Die provisorische Versorgung im OK-Frontzahnbereich soll die Ansprüche und Erwartungen der Patientin evaluieren und dient als funktioneller und ästhetischer Prototyp. Die Suprakonstruktionen im Seitenzahnbereich wurden aus Zirkonoxid (LavaTM) angefertigt und eingesetzt. Aus Stabilitätsgründen wurde die zementierte Suprakonstruktion 14–16 verblockt. Im UK wurden ausschließlich zementierte Einzelzahnkronen eingesetzt (Abb. 16).

Schlussfolgerung

In der modernen Zahnmedizin ist man zunehmend mit einem Patientenklientel konfrontiert, welches höchste Ansprüche an Ästhetik stellt und Behandlungsabläufe kritisch hinterfragt.

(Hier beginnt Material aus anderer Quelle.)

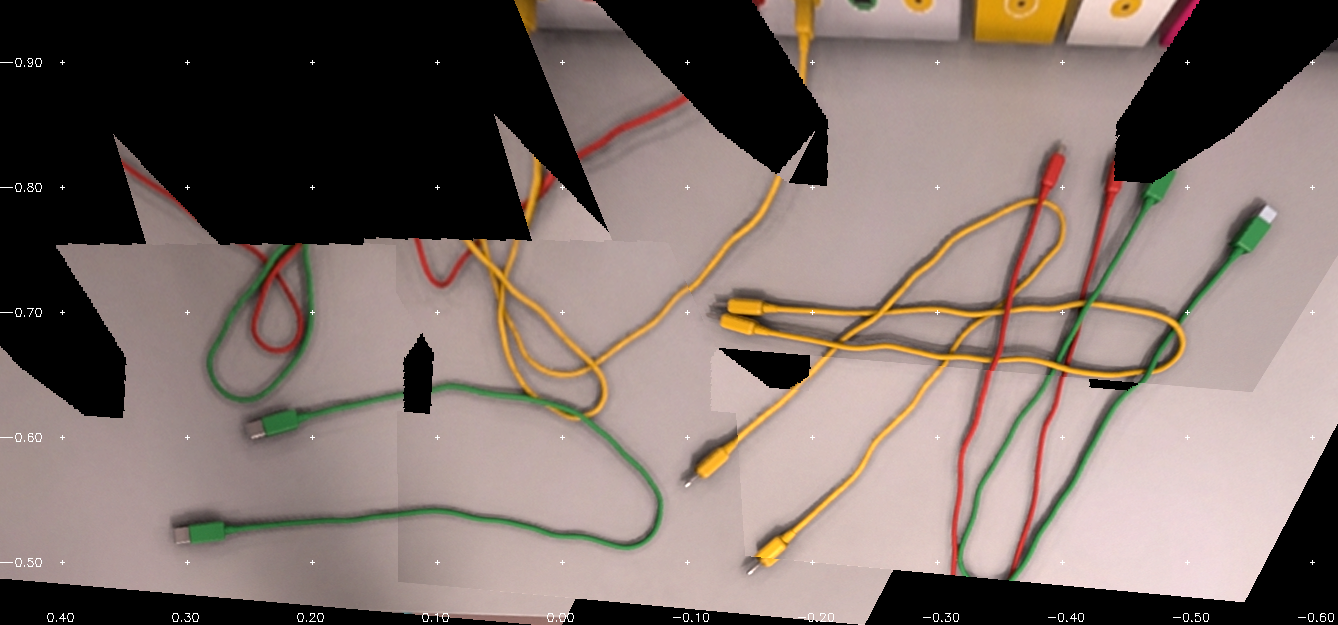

Das vorgestellte Patientenbeispiel zeigt die exakte Übertragung der digital festgelegten Implantatpositionen (full guided) mit CAD/CAM-erstellten Abutments sowie der Suprakonstruktionen für den OK. Vergleichend hierzu erfolgte im UK die Implantation mittels Vorbohrschablone (pilot drill guide). Vonseiten der Anbieter navigationsunterstützter Implantationssysteme werden klinische Zuverlässigkeit, ein vorhersagbarer Planungserfolg, schonende und patientenfreundliche Versorgung sowie Zeit- und Kosteneffizienz propagiert. Um den hohen Qualitätsansprüchen der Patienten gerecht zu werden, kommt der Zahnarzt oftmals unkritisch in Versuchung, diese innovativen Verfahren zu nutzen. Das dargestellte Beispiel zeigt aber auch, dass für ein optimales Resultat Erfahrung im Bereich der 3-D-Diagnostik und der Anwendung navigationsgestützter Verfahren notwendig ist. Als Vorteil des digitalen Workflows lässt sich festhalten, dass das prothetische Resultat bereits im Vorfeld geplant werden kann und limitierende anatomische Strukturen bereits präoperativ diagnostiziert werden können, um Risiken während des chirurgischen Eingriffs zu minimieren. Durch dieses minimalinvasive Vorgehen können zudem postoperative Beschwerden reduziert und der Patientenkomfort erhöht werden. Der Zeitfaktor und die Kosteneffizienz sind allerdings kritisch zu hinterfragen. Schlussfolgernd ist auch anhand des Fallberichts zu erkennen, dass digitale Implantationsverfahren den Behandlungserfolg positiv beeinflussen können. Voraussetzung hierfür ist allerdings ein Zusammenwirken von erfahrenen Implantologen, Technikern und prothetisch erfahrenen Zahnärzten.